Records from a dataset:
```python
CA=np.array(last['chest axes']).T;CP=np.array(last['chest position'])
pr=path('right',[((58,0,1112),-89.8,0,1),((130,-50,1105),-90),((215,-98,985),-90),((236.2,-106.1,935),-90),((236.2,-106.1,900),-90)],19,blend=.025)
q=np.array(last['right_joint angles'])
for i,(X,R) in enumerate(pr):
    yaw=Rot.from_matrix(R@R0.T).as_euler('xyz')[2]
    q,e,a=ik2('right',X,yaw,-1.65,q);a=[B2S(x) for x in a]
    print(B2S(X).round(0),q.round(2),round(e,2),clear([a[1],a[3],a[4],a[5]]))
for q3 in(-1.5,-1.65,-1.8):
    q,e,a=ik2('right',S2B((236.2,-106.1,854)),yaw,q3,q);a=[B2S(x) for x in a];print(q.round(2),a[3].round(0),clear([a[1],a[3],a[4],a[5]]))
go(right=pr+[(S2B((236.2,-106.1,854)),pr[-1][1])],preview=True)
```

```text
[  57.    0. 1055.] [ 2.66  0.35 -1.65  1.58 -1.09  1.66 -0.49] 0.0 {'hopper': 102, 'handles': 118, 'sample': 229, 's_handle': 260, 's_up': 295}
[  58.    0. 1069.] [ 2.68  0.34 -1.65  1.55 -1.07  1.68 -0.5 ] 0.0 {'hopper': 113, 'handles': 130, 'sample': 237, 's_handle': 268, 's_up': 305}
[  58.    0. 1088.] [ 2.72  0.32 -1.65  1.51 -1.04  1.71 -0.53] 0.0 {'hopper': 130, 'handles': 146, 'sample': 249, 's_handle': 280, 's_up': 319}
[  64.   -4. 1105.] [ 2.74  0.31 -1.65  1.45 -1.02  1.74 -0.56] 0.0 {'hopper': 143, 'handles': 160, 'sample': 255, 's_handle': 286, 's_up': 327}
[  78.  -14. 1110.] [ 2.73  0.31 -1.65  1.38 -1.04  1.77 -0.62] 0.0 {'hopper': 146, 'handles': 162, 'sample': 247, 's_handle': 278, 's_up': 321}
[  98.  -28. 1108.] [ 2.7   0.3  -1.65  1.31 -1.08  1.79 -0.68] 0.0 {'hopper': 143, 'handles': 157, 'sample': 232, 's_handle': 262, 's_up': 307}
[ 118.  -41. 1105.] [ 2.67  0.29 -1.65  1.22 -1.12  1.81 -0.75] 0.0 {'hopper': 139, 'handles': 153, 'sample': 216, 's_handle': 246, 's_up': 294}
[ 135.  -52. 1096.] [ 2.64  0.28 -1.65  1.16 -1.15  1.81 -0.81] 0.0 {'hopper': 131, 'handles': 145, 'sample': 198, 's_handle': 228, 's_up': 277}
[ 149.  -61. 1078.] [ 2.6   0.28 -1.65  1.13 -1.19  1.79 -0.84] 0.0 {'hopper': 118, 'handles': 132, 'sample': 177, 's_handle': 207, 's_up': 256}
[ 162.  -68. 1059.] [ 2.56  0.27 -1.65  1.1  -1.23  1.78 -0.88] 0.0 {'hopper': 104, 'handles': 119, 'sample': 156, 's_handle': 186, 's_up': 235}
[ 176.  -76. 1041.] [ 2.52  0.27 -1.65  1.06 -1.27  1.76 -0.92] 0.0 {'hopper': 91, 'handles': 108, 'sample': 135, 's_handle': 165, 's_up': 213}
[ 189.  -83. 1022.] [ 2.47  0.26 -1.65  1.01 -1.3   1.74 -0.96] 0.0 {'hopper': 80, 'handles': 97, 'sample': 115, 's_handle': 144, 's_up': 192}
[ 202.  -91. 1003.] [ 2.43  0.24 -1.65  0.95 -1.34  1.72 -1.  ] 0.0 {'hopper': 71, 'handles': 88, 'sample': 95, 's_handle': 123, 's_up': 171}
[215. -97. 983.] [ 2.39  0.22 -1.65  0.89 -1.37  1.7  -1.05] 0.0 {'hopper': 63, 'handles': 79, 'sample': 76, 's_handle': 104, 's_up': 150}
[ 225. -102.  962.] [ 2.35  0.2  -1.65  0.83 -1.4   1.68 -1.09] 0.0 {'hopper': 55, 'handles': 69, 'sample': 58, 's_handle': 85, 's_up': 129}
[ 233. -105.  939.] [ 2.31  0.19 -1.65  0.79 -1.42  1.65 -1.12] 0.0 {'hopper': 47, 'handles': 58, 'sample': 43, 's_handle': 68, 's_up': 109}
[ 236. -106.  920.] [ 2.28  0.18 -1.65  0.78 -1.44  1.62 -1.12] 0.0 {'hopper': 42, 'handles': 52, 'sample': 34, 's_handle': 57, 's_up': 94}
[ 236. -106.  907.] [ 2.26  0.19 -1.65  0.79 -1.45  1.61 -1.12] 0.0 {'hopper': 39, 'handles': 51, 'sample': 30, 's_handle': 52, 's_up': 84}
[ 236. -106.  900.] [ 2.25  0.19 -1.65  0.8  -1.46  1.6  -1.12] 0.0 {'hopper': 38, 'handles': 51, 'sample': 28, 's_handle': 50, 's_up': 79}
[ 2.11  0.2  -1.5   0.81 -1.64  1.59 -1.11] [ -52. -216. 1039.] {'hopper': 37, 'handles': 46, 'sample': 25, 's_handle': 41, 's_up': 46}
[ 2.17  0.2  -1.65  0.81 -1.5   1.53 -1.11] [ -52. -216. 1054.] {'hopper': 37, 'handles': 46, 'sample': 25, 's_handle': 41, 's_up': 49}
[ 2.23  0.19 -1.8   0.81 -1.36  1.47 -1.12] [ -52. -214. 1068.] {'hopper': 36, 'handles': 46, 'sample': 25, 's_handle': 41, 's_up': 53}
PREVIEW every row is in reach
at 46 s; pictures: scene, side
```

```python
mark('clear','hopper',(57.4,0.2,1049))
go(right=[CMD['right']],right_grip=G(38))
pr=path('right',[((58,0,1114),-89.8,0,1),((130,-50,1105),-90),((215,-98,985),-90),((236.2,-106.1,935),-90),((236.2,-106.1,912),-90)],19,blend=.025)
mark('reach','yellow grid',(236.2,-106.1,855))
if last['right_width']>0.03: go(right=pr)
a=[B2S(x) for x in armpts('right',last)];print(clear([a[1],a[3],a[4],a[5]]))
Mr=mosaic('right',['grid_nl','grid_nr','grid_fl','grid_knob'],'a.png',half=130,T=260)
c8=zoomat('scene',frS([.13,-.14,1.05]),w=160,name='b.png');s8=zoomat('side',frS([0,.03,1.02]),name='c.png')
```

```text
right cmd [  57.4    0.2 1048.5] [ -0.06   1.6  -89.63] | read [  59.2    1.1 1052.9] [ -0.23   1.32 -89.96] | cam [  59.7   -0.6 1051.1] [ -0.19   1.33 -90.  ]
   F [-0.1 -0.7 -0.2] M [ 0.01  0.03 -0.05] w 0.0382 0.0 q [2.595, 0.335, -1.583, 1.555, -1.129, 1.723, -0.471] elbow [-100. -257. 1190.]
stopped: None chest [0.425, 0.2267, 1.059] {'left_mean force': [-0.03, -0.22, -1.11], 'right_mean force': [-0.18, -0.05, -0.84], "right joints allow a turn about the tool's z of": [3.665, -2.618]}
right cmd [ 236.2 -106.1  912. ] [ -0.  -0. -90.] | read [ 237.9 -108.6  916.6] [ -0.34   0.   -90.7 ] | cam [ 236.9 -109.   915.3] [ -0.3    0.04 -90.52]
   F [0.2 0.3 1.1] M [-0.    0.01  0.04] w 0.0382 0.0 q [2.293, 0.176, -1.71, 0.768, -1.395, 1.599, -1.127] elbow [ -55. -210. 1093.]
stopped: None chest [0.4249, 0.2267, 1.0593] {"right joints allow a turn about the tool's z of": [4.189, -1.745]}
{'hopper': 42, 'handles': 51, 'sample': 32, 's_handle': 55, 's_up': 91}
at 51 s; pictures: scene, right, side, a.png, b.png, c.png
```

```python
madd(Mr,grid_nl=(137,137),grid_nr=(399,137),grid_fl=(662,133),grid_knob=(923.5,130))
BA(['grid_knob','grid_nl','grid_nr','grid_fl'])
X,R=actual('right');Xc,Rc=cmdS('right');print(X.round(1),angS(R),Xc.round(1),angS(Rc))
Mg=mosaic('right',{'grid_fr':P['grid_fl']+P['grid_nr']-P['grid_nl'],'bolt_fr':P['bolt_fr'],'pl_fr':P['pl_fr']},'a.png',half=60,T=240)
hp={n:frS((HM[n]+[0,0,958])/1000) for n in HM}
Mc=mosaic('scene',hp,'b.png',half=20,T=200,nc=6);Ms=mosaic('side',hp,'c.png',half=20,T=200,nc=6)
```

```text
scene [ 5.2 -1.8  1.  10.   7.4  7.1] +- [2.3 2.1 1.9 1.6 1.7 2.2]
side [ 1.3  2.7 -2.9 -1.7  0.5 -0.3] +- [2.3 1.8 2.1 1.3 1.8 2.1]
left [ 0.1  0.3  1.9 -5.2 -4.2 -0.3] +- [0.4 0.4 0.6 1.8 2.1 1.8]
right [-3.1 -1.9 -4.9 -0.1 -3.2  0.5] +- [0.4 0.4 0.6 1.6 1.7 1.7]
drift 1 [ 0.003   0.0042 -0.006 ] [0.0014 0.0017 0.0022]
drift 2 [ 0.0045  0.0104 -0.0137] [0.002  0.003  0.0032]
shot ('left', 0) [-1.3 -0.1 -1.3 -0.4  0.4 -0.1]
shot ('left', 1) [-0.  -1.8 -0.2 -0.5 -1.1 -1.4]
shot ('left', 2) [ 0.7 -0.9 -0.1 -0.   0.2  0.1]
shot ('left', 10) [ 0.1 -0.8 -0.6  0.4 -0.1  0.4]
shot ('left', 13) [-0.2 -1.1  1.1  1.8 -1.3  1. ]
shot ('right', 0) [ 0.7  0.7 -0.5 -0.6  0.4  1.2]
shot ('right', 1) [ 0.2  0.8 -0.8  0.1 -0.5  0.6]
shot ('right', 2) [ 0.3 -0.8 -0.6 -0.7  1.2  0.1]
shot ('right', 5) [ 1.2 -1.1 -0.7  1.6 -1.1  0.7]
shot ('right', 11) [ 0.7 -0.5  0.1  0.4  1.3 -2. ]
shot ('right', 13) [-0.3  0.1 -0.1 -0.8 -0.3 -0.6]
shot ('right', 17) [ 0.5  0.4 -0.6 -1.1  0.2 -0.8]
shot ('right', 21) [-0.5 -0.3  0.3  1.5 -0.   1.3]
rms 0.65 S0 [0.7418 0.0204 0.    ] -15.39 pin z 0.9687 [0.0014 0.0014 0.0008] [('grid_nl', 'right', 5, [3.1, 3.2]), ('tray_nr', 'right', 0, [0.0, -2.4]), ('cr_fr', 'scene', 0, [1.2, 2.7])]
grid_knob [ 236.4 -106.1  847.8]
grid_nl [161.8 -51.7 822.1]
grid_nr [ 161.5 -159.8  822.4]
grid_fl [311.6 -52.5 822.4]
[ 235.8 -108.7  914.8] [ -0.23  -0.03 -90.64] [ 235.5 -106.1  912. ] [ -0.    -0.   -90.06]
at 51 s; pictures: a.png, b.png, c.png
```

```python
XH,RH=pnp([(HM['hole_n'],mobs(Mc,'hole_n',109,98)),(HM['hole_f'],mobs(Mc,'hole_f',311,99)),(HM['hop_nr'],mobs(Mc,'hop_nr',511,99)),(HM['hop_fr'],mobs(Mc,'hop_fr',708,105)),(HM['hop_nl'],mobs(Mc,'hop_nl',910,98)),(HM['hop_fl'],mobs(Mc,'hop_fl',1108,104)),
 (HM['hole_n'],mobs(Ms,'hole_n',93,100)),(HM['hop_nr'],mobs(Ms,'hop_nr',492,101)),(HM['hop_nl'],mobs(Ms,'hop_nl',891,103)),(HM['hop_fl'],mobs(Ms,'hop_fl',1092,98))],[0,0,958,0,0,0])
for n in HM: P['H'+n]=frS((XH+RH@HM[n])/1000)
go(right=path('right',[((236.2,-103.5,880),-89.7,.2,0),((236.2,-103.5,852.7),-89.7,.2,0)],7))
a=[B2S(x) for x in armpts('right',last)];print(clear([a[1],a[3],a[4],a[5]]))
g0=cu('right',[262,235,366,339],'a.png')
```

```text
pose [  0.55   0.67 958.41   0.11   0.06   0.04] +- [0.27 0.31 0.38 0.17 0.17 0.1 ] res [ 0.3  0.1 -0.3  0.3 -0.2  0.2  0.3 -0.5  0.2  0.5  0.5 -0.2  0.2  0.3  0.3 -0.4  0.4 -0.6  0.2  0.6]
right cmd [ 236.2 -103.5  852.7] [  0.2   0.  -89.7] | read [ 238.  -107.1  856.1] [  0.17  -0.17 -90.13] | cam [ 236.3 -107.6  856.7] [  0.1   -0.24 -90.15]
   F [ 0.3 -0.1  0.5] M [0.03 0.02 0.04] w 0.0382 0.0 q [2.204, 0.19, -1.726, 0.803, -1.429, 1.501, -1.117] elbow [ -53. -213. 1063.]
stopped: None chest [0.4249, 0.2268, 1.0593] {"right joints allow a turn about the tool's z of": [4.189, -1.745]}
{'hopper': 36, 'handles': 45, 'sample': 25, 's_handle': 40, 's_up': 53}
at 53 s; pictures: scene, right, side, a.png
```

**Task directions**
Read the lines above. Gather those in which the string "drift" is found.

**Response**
drift 1 [ 0.003   0.0042 -0.006 ] [0.0014 0.0017 0.0022]
drift 2 [ 0.0045  0.0104 -0.0137] [0.002  0.003  0.0032]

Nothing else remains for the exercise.